Computational Modelling of Disease Progression and Therapy Response in Hypertrophic Cardiomyopathy
Supervisors
Suitable for
Abstract
Prerequisites: Computational Medicine (recommended)
Abstract
Hypertrophic cardiomyopathy (HCM) presents a complex pattern of electrical, mechanical, and structural changes that evolve throughout the course of the disease. Early hypercontractility, altered calcium handling, myofilament dysfunction, and progressive hypertrophy interact across scales to shape clinically observed phenotypes including repolarisation abnormalities, diastolic impairment, and increased arrhythmic risk. Despite extensive clinical and experimental evidence, the mechanistic links between subcellular, tissue-level, and whole-organ dynamics in HCM progression remain poorly understood.
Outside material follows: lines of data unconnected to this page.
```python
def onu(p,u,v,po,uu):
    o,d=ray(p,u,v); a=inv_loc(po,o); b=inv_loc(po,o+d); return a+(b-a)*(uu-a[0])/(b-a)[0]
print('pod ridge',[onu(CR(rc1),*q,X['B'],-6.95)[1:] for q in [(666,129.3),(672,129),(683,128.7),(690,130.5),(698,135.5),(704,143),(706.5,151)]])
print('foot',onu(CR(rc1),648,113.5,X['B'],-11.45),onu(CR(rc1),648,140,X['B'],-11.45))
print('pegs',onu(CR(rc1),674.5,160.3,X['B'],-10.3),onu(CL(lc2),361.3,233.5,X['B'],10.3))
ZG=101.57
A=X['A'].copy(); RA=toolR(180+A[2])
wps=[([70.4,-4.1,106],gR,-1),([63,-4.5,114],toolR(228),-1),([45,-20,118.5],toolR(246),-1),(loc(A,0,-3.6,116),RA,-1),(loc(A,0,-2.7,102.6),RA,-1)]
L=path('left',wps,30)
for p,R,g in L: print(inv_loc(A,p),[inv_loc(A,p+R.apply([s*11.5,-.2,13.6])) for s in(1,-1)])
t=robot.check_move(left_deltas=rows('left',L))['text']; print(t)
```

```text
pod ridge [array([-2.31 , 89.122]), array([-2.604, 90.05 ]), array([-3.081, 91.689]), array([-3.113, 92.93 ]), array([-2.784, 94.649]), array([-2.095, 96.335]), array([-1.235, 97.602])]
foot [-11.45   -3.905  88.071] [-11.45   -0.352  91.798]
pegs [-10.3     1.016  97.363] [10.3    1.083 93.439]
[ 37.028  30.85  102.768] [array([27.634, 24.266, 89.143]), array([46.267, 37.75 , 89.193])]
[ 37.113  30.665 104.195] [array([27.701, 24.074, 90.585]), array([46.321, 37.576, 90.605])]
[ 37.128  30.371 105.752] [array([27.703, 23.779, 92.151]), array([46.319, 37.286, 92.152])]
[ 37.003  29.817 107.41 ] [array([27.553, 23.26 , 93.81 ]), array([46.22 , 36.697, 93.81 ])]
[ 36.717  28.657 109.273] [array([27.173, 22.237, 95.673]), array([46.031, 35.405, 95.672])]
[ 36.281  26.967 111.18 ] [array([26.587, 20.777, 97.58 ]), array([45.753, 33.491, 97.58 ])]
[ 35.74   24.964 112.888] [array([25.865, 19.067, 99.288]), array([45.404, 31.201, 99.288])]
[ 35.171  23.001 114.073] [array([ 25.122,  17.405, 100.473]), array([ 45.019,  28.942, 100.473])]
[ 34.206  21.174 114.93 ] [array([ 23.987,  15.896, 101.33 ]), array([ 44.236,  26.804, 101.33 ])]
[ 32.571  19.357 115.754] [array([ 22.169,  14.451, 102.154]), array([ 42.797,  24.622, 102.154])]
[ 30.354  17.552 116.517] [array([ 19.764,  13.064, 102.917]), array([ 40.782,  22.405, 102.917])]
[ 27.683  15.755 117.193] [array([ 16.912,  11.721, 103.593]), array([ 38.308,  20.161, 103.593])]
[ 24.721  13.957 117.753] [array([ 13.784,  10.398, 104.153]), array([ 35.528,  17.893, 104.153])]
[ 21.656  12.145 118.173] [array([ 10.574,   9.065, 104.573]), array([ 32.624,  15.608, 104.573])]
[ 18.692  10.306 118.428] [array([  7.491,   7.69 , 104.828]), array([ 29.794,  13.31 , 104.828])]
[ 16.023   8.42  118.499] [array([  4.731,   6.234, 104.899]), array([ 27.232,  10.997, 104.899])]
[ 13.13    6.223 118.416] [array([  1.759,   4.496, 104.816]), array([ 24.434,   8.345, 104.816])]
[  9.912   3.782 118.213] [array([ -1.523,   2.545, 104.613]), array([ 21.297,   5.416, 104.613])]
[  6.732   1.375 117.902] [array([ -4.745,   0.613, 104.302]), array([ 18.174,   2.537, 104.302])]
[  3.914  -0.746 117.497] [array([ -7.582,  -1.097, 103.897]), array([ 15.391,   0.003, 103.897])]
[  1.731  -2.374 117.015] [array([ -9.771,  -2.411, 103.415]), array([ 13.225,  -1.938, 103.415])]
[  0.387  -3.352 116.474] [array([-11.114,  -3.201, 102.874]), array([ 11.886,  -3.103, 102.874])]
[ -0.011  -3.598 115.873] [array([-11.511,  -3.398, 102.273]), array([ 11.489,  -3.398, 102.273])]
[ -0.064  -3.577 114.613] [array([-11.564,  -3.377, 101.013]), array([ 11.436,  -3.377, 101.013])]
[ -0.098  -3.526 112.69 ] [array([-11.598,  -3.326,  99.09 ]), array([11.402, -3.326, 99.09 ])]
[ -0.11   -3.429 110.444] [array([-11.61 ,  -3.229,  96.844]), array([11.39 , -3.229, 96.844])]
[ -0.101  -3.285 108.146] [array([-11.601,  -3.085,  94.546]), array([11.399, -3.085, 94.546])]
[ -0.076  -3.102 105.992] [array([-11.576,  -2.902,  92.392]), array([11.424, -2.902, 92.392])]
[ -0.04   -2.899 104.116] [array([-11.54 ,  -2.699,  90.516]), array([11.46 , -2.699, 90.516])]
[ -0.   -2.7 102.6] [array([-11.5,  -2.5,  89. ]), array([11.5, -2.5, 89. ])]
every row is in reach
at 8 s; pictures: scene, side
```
This project will use advanced multiscale electromechanical models of the human ventricle to investigate how specific forms of ionic remodelling, sarcomeric dysfunction, and structural adaptation contribute to stage-dependent alterations in cardiac function. Simulations will explore how progressive remodelling modifies action potential morphology, ventricular deformation, wall stress, pressure–volume loops, and surface ECG features. The student will also examine how different classes of therapeutic mechanisms influence electromechanical behaviour under early and advanced disease conditions.
Possible research directions include:
(i) modelling progressive ion-channel, calcium-handling, or myofilament changes
characteristic of HCM;
(ii) quantifying electromechanical biomarkers of disease progression;
(iii) exploring how
mechanism-specific therapeutic interventions alter cardiac performance across disease stages.
This project will contribute to a deeper mechanistic understanding of how HCM evolves and how therapy interacts with underlying biophysical abnormalities.